Closed a1785487 closed 3 years ago
Unfortunately, there is not a whole lot you can do in drake
with that setup. One alternative is to request access to your university's computing cluster and SSH in from whichever machine you are currently using.
targets
, the successor to drake
, is actually a lot better at this. Its data store is a lot more portable, easier to ship over Git LFS or Dropbox. And if you can get student rates on Amazon Web Services, targets
can automatically upload/download data to and from S3 buckets: https://wlandau.github.io/targets-manual/cloud.html (soon to be https://books.ropensci.org/targets/cloud.html). Switching from drake
is not all that bad: https://wlandau.github.io/targets-manual/drake.html#transitioning-to-targets (soon to be https://books.ropensci.org/targets/drake.html#transitioning-to-targets).

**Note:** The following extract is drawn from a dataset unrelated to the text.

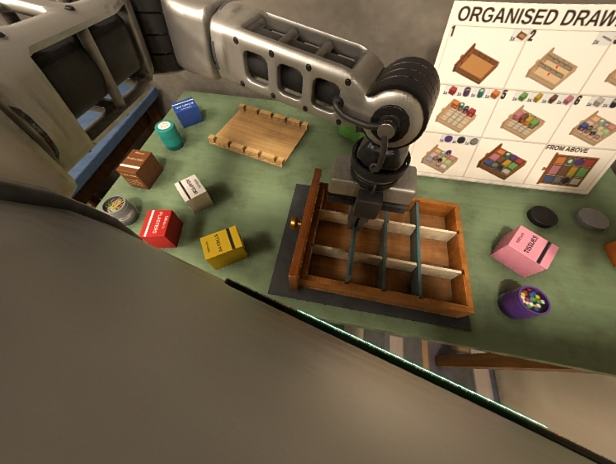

I have a drake plan which I use across several machines (PC, MAC + laptop PC) - I'm a master's candidate, working on a big data project, who has to use a Mac at Uni (I have no choice) but runs a high end windows desktop in my study at home. I use my laptop as a portable device when I have spare time at work (or where ever).
Part of the drake plan is quite memory intensive with respect to the laptop, and I can't run part of the plan on the machine as it runs out of physical memory and thrashes the paging file (and then crashes).

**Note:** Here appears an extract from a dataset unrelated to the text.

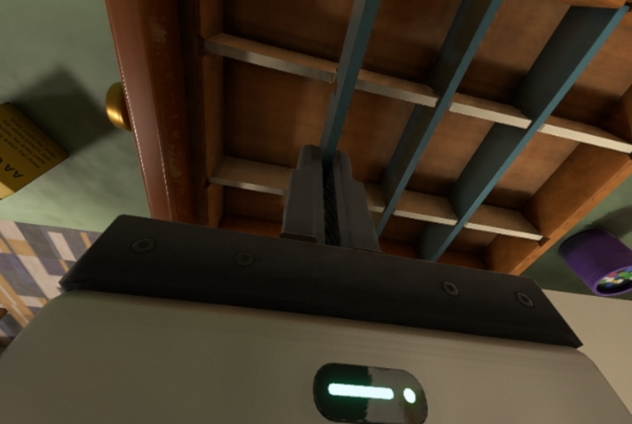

What I want to do is run the same plan on my higher end machines, and then get the data up to that point onto the laptop, so I can work on the remaining sections of the plan whilst not having out of date targets that will crash the plan/computer.

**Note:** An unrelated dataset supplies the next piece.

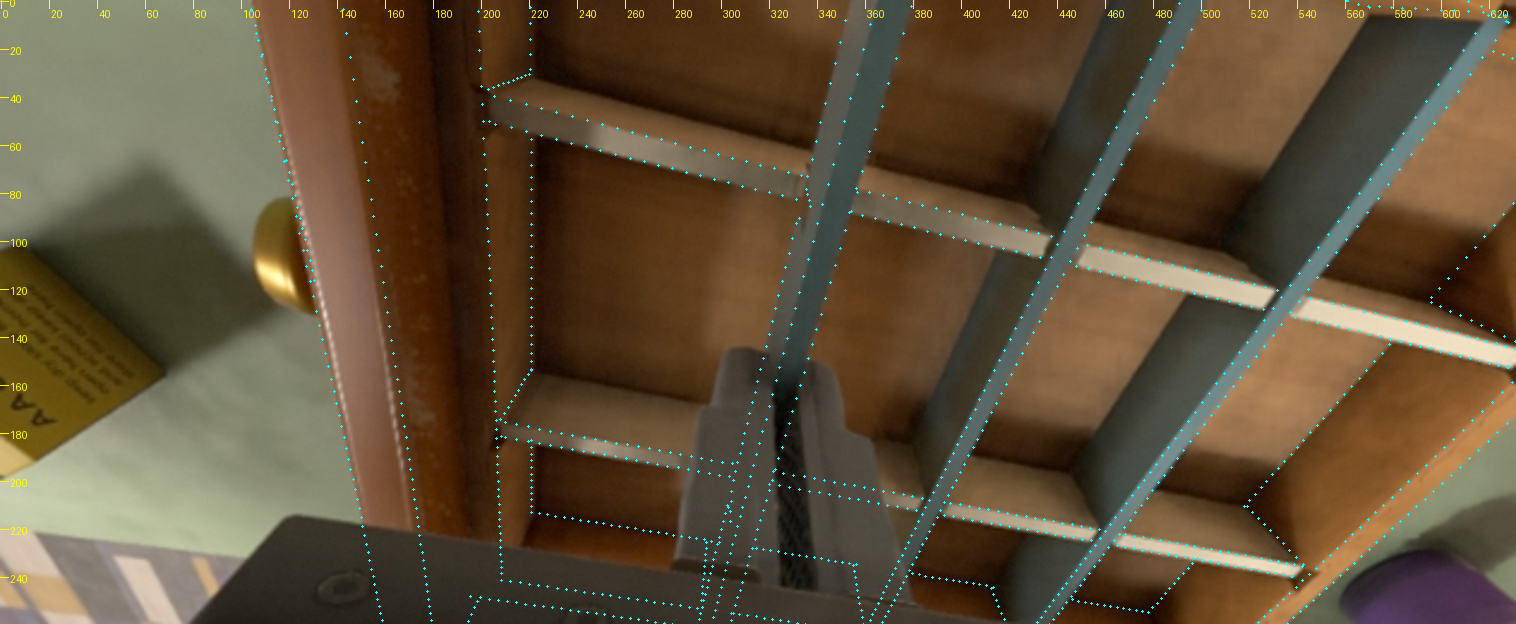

I'd like to keep the plan the same between machines, as managing two plans will introduce the version control issues....
IS this possible, and how do i do it, or do I need to split the plan in two and hope I keep everything up to date between the two plans????
note: I use github as my version control for the code (between all of the machines) and rely on the plan to keep the targets up to date if/when the input data changes, or the data processing is modified.